La escriba se dirigió corriendo hacia el escritorio donde trabajaba en
La verdadera vida de Cyric
. Esparció los libros que había apilado encima de las hojas y rompió la envoltura de seda que cubría los preciosos cuadernillos. Antes de que pudiera desgarrar el pergamino, una mano de piel oscura la cogió por la muñeca.

—Ya basta —dijo el dios. Con suavidad le dio la vuelta para mirarla a la cara—. No puedo permitir que destruyas ese conocimiento.

Rinda se quedó mirando al avatar. Su delgada figura estaba cubierta por una túnica monacal, austera salvo por la orla de armiño de la capucha y de las mangas. Unos ojos oscuros llenos de infinita sabiduría se cruzaron con los suyos. Había algo más en esos ojos. También había una enorme tristeza. Rinda se sintió impelida a hacer una reverencia, pero su furia le hizo olvidar esa inclinación antes de poder llevarla a cabo.

—Soy Oghma —se presentó el dios—, patrono de los Bardos, dios del Conocimiento. Los demás poderes me llaman Encuadernador, aunque me disgusta bastante el nombre. Da una imagen demasiado rígida, demasiado inflexible de mí.

Por un momento Rinda movió los labios sin emitir un solo sonido. Entonces la pregunta por fin se abrió camino garganta arriba.

—¿Por qué?

—Como he dicho, estoy haciendo esto para proteger de Cyric a los reinos mortales. Su libro sembraría la ignorancia, la difundiría como una plaga a todo el que leyera las mentiras que has escrito en su nombre.

—No —se lamentó la escriba moviendo la cabeza para aclarar sus ideas—. ¿Por qué te revelas a mí?

Oghma sonrió.

—Porque tú me recordaste que a veces el mejor camino no es el más seguro, especialmente si uno intenta mantenerse fiel a sí mismo. —Al ver la confusión en la mirada de Rinda, el Encuadernador señaló los pergaminos apilados—. Sabías que estar atrapada en esta intriga era negar tu vocación, y hubieras destrozado estas hojas para liberarte. Habría sido un error, pero, bien pensado, también habría sido bastante heroico.

El dios del Conocimiento le dio unas palmaditas en la mano.

—Los mortales saben de eso más que los dioses... Me refiero a lo de hacer una elección.

—Creía que te referías a cometer errores.

—Son lo mismo —dijo Oghma—. Al menos en parte.
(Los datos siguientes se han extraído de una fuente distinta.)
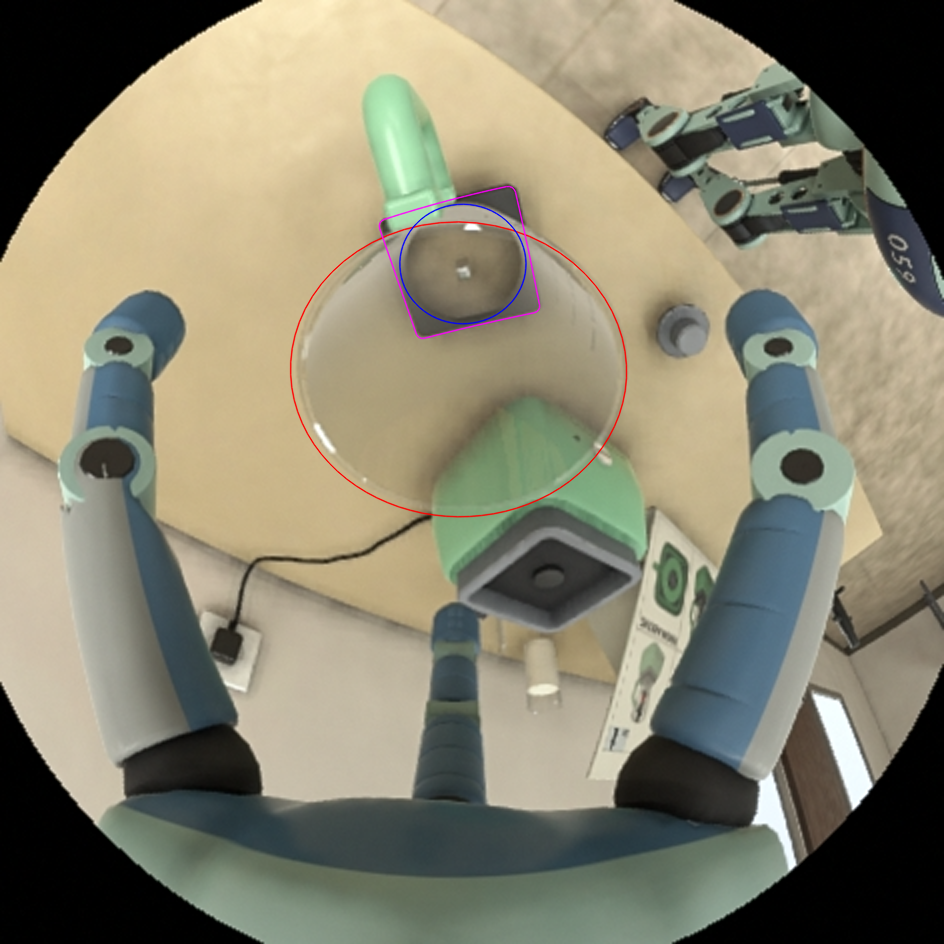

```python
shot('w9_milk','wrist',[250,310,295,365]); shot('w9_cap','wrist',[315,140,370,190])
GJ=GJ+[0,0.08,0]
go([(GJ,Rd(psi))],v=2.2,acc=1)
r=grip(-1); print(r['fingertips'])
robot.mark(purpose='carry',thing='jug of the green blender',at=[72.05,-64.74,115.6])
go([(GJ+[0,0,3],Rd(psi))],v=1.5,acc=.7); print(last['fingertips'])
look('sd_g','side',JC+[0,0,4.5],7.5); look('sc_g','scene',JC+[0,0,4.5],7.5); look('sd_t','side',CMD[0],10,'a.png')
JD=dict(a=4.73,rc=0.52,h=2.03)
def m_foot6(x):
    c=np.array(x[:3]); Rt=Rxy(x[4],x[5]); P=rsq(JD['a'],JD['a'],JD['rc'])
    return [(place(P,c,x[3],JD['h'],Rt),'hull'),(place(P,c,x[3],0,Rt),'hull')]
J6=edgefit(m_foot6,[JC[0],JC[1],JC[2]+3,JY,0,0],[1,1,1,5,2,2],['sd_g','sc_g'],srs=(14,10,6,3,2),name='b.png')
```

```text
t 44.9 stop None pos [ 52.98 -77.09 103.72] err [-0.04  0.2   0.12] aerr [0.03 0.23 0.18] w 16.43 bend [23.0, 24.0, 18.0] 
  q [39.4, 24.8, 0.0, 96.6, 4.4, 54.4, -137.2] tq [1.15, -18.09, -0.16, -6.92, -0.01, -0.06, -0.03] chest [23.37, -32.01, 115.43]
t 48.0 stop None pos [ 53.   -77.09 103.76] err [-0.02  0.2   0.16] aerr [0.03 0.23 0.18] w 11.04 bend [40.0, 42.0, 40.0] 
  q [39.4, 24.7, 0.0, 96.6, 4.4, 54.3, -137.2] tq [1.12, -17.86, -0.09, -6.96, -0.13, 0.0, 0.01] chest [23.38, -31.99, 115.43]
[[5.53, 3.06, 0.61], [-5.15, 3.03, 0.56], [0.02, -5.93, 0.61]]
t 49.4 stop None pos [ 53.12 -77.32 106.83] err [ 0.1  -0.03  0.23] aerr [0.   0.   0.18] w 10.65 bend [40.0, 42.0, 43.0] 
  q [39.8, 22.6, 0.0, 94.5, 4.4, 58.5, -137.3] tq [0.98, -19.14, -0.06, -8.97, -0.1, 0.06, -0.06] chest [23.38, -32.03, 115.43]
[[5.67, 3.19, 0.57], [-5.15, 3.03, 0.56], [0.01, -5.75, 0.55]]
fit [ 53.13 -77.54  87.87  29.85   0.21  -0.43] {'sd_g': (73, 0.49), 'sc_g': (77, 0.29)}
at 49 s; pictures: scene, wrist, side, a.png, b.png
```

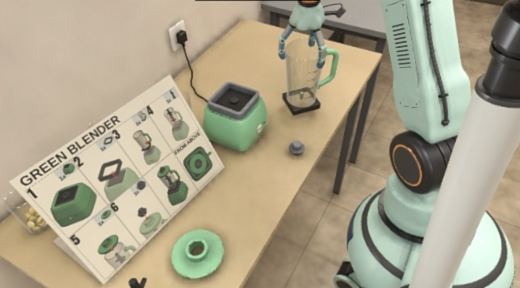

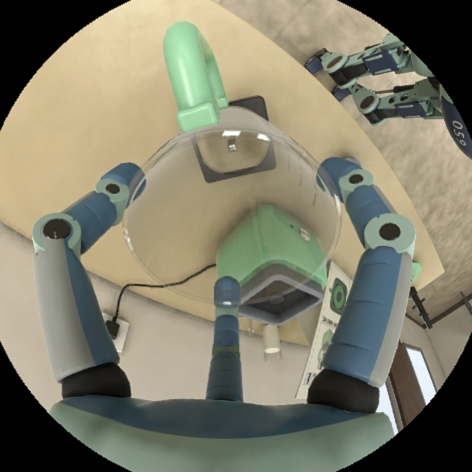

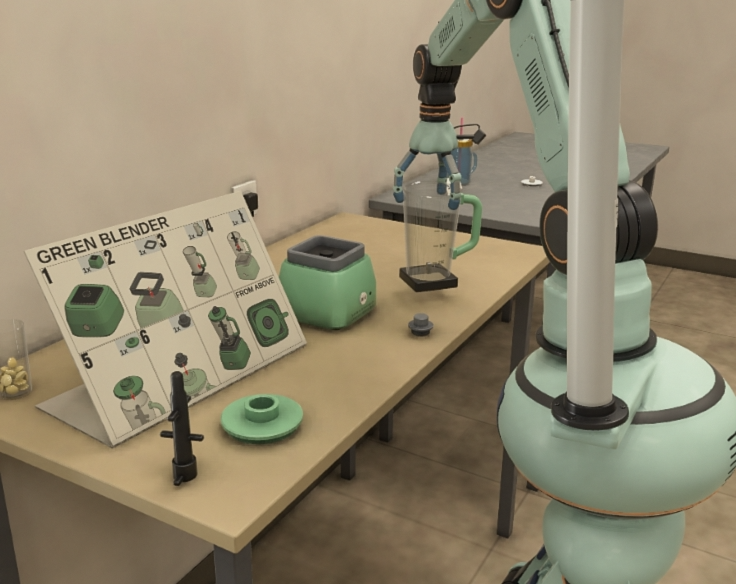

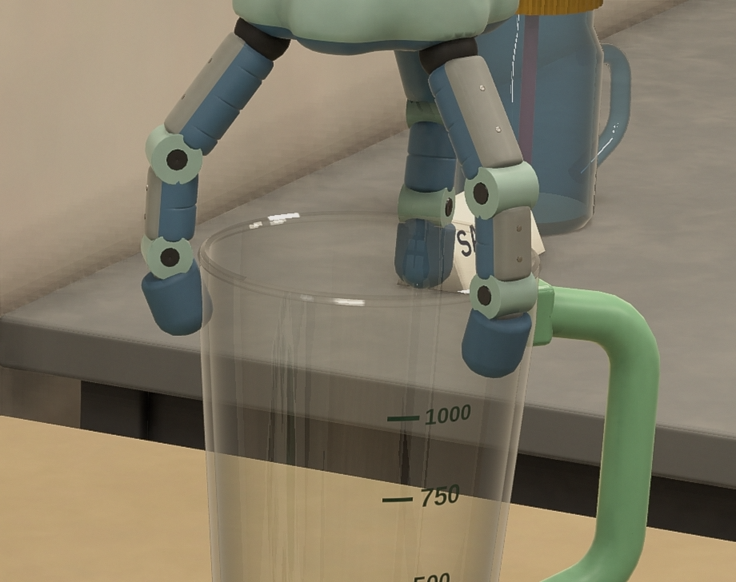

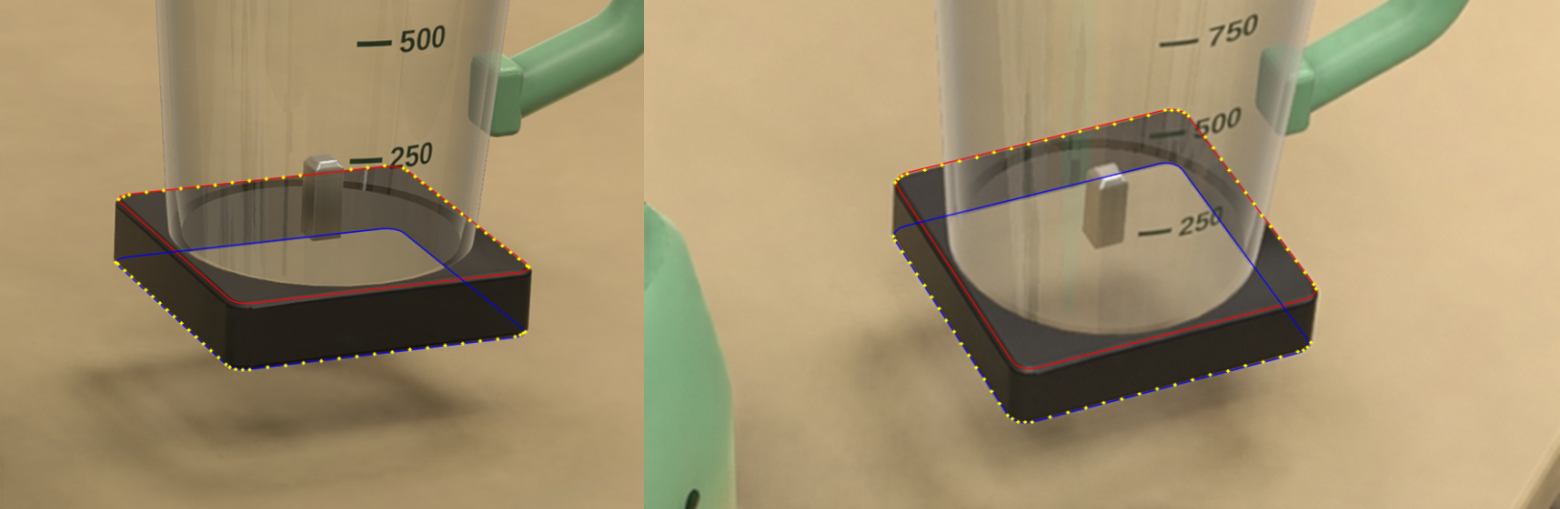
De todos modos, tienes preguntas que hacer sobre nuestros planes, y es hora de que te guíe hacia el conocimiento que buscas... Por supuesto, después de que te ocupes del niño. Todavía necesita tu ayuda, y ya sé lo inútil que sería tratar de detenerte.

Rinda ya se había echado la capa sobre los hombros y había abierto la puerta.

15. Oráculos de guerra

Donde muchos acontecimientos extraños y sobrenaturales preocupan al pueblo de Zhentil Keep, el Príncipe de las Mentiras reúne un poderoso ejército para unificar su ciudad sagrada y Thrym, el gigante de la escarcha, se entera de que no todos los dioses son creados iguales.

Elusina la Gris dejó caer un puñado de manoseados huesos de pollo que había en un cuenco de porcelana e hizo con las manos unos gestos lentos y ondulantes sobre el revoltijo resultante. Murmuró una sarta de frases inconexas, medias palabras, notas musicales a medias en una clave decididamente sombría. Una vez completada la impostura de encantamiento, empezó a balancearse de forma violenta hacia adelante y hacia atrás. En verano anulaba esta parte del espectáculo, pero ahora, en pleno Nightal, la actividad impedía que el frío inmovilizara sus viejas articulaciones.

Cuando se hubo calentado lo suficiente, la anciana volvió los ojos inyectados en sangre hacia el oficial zhentilar sentado al otro lado de la mesa.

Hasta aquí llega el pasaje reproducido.